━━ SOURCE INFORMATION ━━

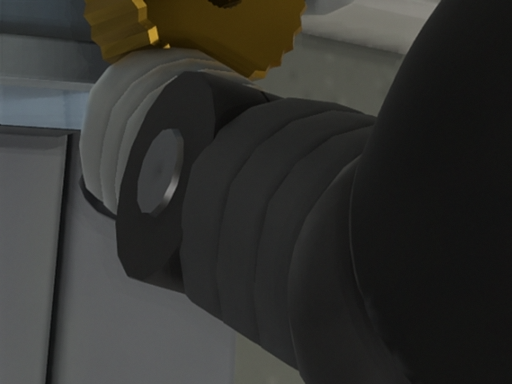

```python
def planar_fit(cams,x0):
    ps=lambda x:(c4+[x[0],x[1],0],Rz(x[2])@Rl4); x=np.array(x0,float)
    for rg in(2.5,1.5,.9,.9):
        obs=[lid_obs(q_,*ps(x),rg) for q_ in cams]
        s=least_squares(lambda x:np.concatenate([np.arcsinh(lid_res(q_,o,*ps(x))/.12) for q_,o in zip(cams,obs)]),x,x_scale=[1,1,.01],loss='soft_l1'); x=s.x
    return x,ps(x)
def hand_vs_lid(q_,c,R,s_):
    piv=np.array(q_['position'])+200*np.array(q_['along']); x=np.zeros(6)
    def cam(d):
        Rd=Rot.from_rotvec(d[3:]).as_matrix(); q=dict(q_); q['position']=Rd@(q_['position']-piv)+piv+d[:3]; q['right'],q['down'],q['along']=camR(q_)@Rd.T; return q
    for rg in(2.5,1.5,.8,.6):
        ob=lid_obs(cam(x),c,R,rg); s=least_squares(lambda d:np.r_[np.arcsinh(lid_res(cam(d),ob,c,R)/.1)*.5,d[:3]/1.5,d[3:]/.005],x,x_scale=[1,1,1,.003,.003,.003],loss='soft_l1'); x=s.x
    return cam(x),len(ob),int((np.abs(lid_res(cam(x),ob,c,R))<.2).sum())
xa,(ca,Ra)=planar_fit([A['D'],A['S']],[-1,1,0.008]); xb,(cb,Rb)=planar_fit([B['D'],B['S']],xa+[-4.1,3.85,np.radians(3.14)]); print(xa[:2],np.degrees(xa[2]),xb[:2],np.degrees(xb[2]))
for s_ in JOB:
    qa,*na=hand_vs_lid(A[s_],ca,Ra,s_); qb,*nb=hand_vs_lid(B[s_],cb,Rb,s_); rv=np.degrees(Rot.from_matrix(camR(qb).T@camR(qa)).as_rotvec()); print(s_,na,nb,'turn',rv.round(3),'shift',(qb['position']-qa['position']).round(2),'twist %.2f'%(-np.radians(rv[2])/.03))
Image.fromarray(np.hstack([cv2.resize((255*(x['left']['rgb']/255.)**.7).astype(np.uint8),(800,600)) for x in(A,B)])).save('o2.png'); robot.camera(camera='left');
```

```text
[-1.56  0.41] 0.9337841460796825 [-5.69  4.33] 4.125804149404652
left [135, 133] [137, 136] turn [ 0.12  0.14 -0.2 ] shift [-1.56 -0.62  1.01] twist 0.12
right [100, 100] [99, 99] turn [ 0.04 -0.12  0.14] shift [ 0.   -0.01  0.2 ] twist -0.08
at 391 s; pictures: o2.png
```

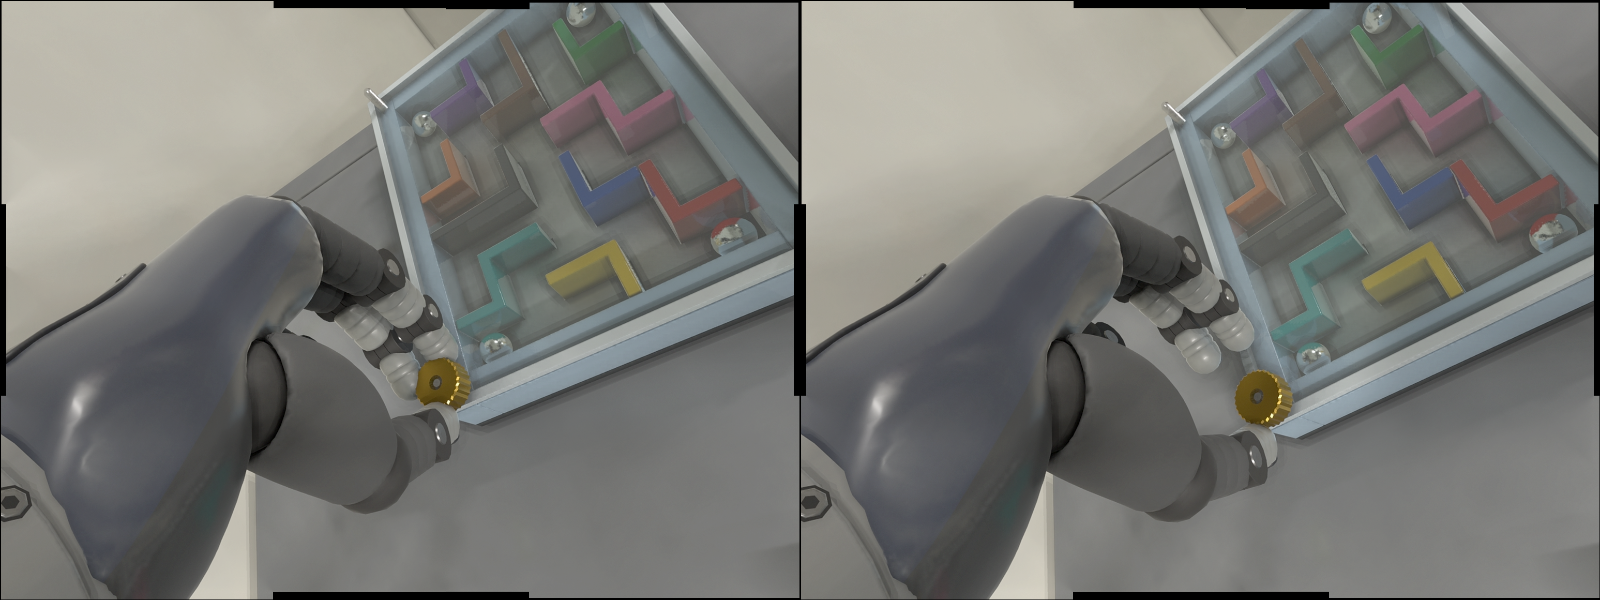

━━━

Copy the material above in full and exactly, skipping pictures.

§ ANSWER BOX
```python
def planar_fit(cams,x0):
    ps=lambda x:(c4+[x[0],x[1],0],Rz(x[2])@Rl4); x=np.array(x0,float)
    for rg in(2.5,1.5,.9,.9):
        obs=[lid_obs(q_,*ps(x),rg) for q_ in cams]
        s=least_squares(lambda x:np.concatenate([np.arcsinh(lid_res(q_,o,*ps(x))/.12) for q_,o in zip(cams,obs)]),x,x_scale=[1,1,.01],loss='soft_l1'); x=s.x
    return x,ps(x)
def hand_vs_lid(q_,c,R,s_):
    piv=np.array(q_['position'])+200*np.array(q_['along']); x=np.zeros(6)
    def cam(d):
        Rd=Rot.from_rotvec(d[3:]).as_matrix(); q=dict(q_); q['position']=Rd@(q_['position']-piv)+piv+d[:3]; q['right'],q['down'],q['along']=camR(q_)@Rd.T; return q
    for rg in(2.5,1.5,.8,.6):
        ob=lid_obs(cam(x),c,R,rg); s=least_squares(lambda d:np.r_[np.arcsinh(lid_res(cam(d),ob,c,R)/.1)*.5,d[:3]/1.5,d[3:]/.005],x,x_scale=[1,1,1,.003,.003,.003],loss='soft_l1'); x=s.x
    return cam(x),len(ob),int((np.abs(lid_res(cam(x),ob,c,R))<.2).sum())
xa,(ca,Ra)=planar_fit([A['D'],A['S']],[-1,1,0.008]); xb,(cb,Rb)=planar_fit([B['D'],B['S']],xa+[-4.1,3.85,np.radians(3.14)]); print(xa[:2],np.degrees(xa[2]),xb[:2],np.degrees(xb[2]))
for s_ in JOB:
    qa,*na=hand_vs_lid(A[s_],ca,Ra,s_); qb,*nb=hand_vs_lid(B[s_],cb,Rb,s_); rv=np.degrees(Rot.from_matrix(camR(qb).T@camR(qa)).as_rotvec()); print(s_,na,nb,'turn',rv.round(3),'shift',(qb['position']-qa['position']).round(2),'twist %.2f'%(-np.radians(rv[2])/.03))
Image.fromarray(np.hstack([cv2.resize((255*(x['left']['rgb']/255.)**.7).astype(np.uint8),(800,600)) for x in(A,B)])).save('o2.png'); robot.camera(camera='left');
```

```text
[-1.56  0.41] 0.9337841460796825 [-5.69  4.33] 4.125804149404652
left [135, 133] [137, 136] turn [ 0.12  0.14 -0.2 ] shift [-1.56 -0.62  1.01] twist 0.12
right [100, 100] [99, 99] turn [ 0.04 -0.12  0.14] shift [ 0.   -0.01  0.2 ] twist -0.08
at 391 s; pictures: o2.png
```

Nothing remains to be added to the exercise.